Did You Know? Some of the Things You Learn at TED
A week of TEDGlobal Talks leaves you with many lasting impressions and some very interesting things to mull over – especially after hearing almost 100 hand-picked speakers in under 5 days. Here are some of the fun facts that just won’t leave me alone…
- Some resources for the future may not come from earth – one 500 meter asteroid is worth $330billion dollars due to the concentration of platinum group metals (let’s get it from space – it currently takes 1 ton of rock mined on earth for one pea size bit of platinum), according to Eric Anderson.

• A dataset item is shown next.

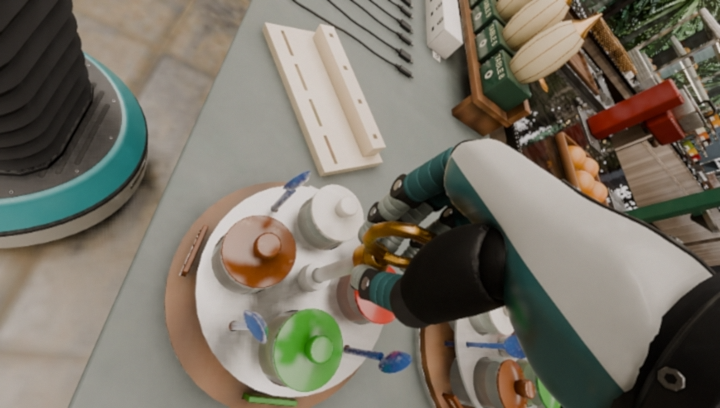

- There is a new insurance only sold online for Finnish students first leaving home called “Undo” (as in if something bad happens they can Control Z – the site has YouTube videos of the kinds of things that can befall young people with skateboards, cupboards and the like), as told by Jeffrey Mann.
- We eat 500g of insects per year, as all processed food is allowed to include x number of insect parts, and campari and surimi “crab” sticks are coloured with natural dyes from insects (which cost the same per ounce as gold). This good news from Marcel Dicke.

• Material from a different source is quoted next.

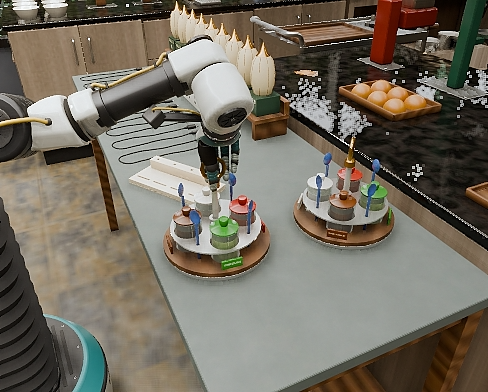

- One pig becomes 185 products, from ammunition to bread, from train brakes to a heart valve. The pig is all around us. A catalogue of Dutch pig number 05049 was produced by Christien Meinderstma.
- Math teaching is all wrong, according to Conrad Wolfram. Calculations are only one part of math, perhaps the least interesting part, and certainly the only part that computers can do well. So why is that the only aspect of maths we are being taught in school, and especially why are we doing it by hand?
- According to Economist Tim Jackson, we buy things we don’t need with money we don’t have to make impressions that don’t last on people we don’t care about.
- We should be calling ourselves Coctivores instead of omnivores because we are animals that live almost entirely on cooked food (just look at our teeth – we did, all 700 of us in the audience at TED). Heribert Watzke told us that we have developed such big brains because cooked food gives us more energy. (He also told us we have two brains, the second is a small one in our stomach.)
- Dimitar Sasselov, working on Harvard’s Origins of Life Project, gave us some news from the Kepler telescope – apparently the Milky Way is rich in small earth-like planets, a first batch of 60 are ready for further study to see if they are habitable.
That’s TED. It’s still swimming around in my head as I try to process it all.
Well, we can just take our two brains, computers, a few pigs and some delicious insects to another planet, and send back asteroids to pay for our UNDO insurance, just in case it doesn’t work out…and we just won’t care what other people think.